Music executives say they are hopeful that Congress will pass the performance rights bill into law by the end of the year, but the radio industry is also lobbying hard to try to prevent that from happening.

"It's going to be a nasty, ongoing fight," said Dennis Wharton, a spokesman for the National Association of Broadcasters. "The record labels are just trying to make up for their struggling business model. It's not radio's fault that they’ve had a couple of down years."

Mr. Wharton said it was unfair to compare the United States to other countries, because copyright conditions are different. In the United States, for instance, sound recordings are protected for 95 years, compared with 50 years in Europe, so music labels and artists earn royalties from record sales for a much longer time in United States.

Record companies and musicians ought to be grateful for free air play, because it generates sales, Mr.

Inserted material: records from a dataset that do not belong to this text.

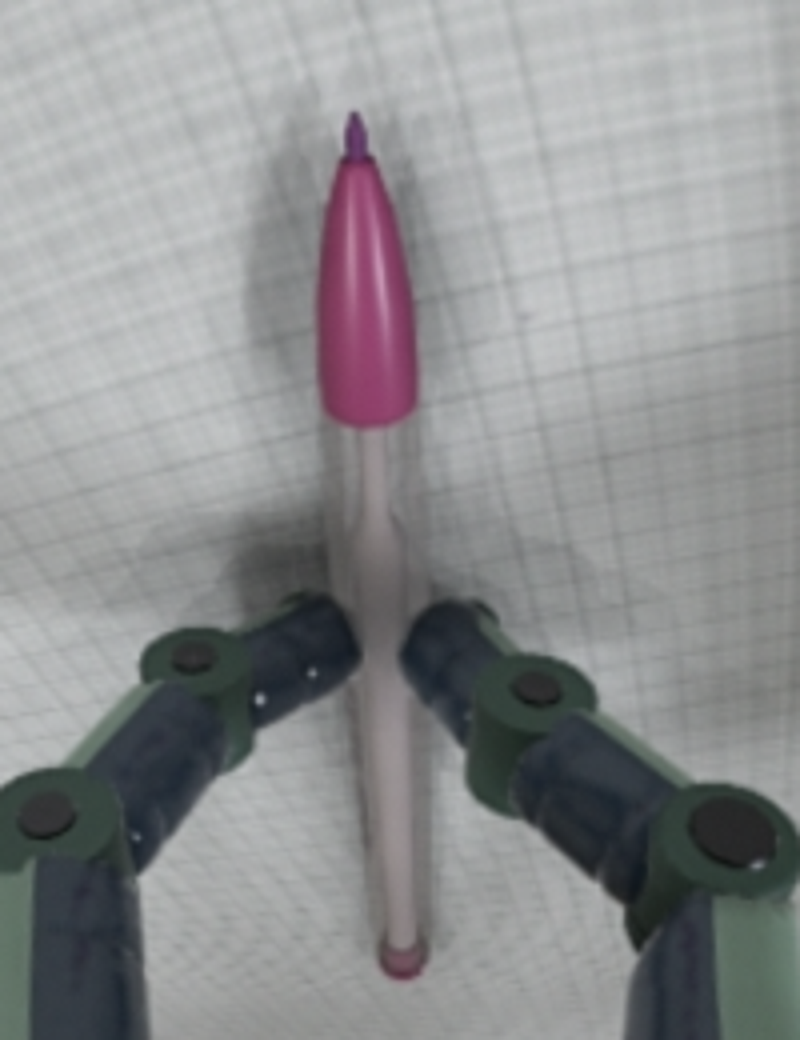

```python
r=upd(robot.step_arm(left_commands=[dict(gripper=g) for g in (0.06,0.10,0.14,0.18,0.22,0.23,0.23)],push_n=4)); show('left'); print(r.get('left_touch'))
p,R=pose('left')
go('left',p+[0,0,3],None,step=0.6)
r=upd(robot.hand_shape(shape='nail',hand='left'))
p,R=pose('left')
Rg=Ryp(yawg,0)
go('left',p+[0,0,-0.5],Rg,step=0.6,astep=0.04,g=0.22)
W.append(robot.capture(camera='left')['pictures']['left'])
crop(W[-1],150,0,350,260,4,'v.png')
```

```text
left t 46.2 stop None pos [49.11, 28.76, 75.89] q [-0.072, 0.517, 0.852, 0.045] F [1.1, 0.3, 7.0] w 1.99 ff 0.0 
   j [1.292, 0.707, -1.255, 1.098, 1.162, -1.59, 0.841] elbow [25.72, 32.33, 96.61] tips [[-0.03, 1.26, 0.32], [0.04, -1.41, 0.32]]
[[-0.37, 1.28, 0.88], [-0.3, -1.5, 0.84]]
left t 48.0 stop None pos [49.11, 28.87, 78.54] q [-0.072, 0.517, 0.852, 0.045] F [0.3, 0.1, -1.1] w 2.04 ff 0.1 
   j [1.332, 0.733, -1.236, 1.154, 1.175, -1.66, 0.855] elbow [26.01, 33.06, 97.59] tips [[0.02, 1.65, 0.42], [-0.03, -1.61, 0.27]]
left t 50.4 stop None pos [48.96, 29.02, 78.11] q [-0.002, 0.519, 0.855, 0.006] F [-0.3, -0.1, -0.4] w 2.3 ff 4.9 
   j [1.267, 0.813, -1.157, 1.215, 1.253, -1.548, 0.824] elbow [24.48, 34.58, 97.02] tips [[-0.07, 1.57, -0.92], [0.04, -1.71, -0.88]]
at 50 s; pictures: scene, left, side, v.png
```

Wharton added. Indeed, because of the marketing power of radio, music companies in the past sometimes paid for radio time, under the outlawed practice of payola.

Elsewhere, some businesses are going along with the music industry's demands. In Italy, for instance, a trade organization for the more than 200,000 restaurants and bars in the country agreed in March to accept a standardized license allowing them to play recorded music on the premises.

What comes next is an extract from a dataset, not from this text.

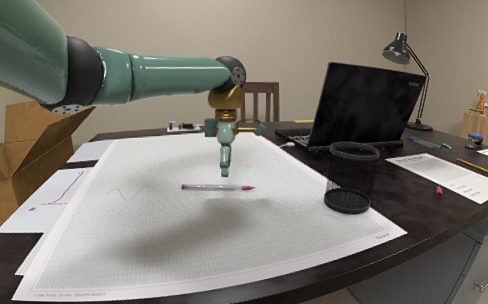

Previously, said Gianluigi Chiodaroli, president of SCF, a collection agency, few of these establishments were complying with Italian copyright law, which authorizes such royalties for record companies and performers. Under the new system, bars and restaurants are given discounts if they step forward voluntarily; if they do not, and inspectors from the agency discover the infraction, a higher rate will be levied, he said.

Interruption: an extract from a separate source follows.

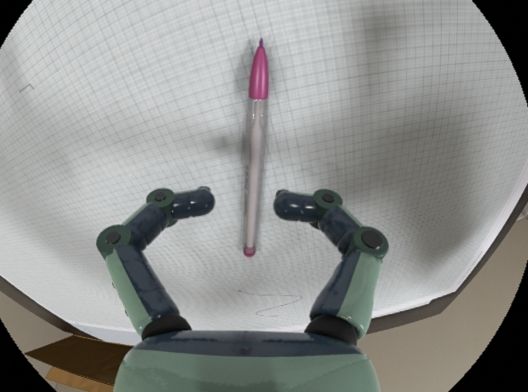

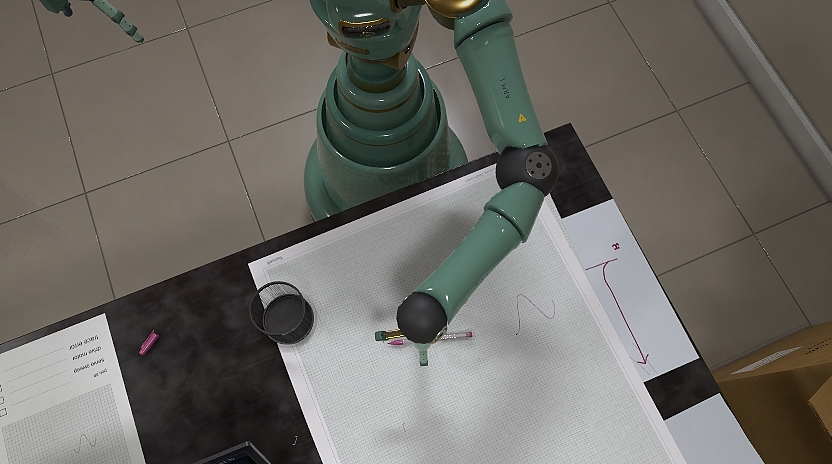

"In a country like Italy, which has a significant problem with acceptance of, shall we say, the legality principle, this was a very important agreement," Mr. Chiodaroli said. "Looking at the bank accounts, I see day by day an increasing acceptance of it."

Meanwhile, in Australia, having secured a higher royalty rate for nightclubs, the music industry is moving on to other music users, including fitness centers, restaurants and television broadcasters. The country's Copyright Tribunal is expected to decide in the coming months on some of these cases.

"The record companies are using us as a bit of a guinea pig," said Bill Healey, chief executive of the Australian Hotels Association, which represents nightclubs and is fighting any additional rate increases. "They're clutching at straws."

Mr. Peach said the higher nightclub fees, set by an arbitration panel, could generate millions of dollars once they were fully in place. An accompanying increase in royalties that nightclubs have to pay music publishers and songwriters, which are often owned by the same parent companies as the record labels, is expected to raise additional money.

Faced with a substantial increase in their costs once the rate increases are fully in place, Mr. Healey said, club owners have started looking for ways to avoid paying royalties.

One possibility, he said, was to put together play lists composed entirely of U.S. songs, with no involvement from non-American musicians. Because the United States has no performance copyright for recordings and artists, he said, this might exempt the clubs from paying any fees.

Mr. Peach, the chief of the Australian royalty collection organization, said the higher royalties simply reflected the changing ways in which people listen to music in the digital era.

With music available in many more ways, and in many more places, fewer people feel the need to buy CDs. Yet music is increasingly valuable to businesses, he said - encouraging customers, for example, to linger in a store or restaurant, where they buy more items or order extra drinks.

But he acknowledge that persuading business owners to go along with higher rates would be challenging.

"It's quite a battle to say, 'Forget what we used to do. This is what we're going to do now,'" Mr. Peach said.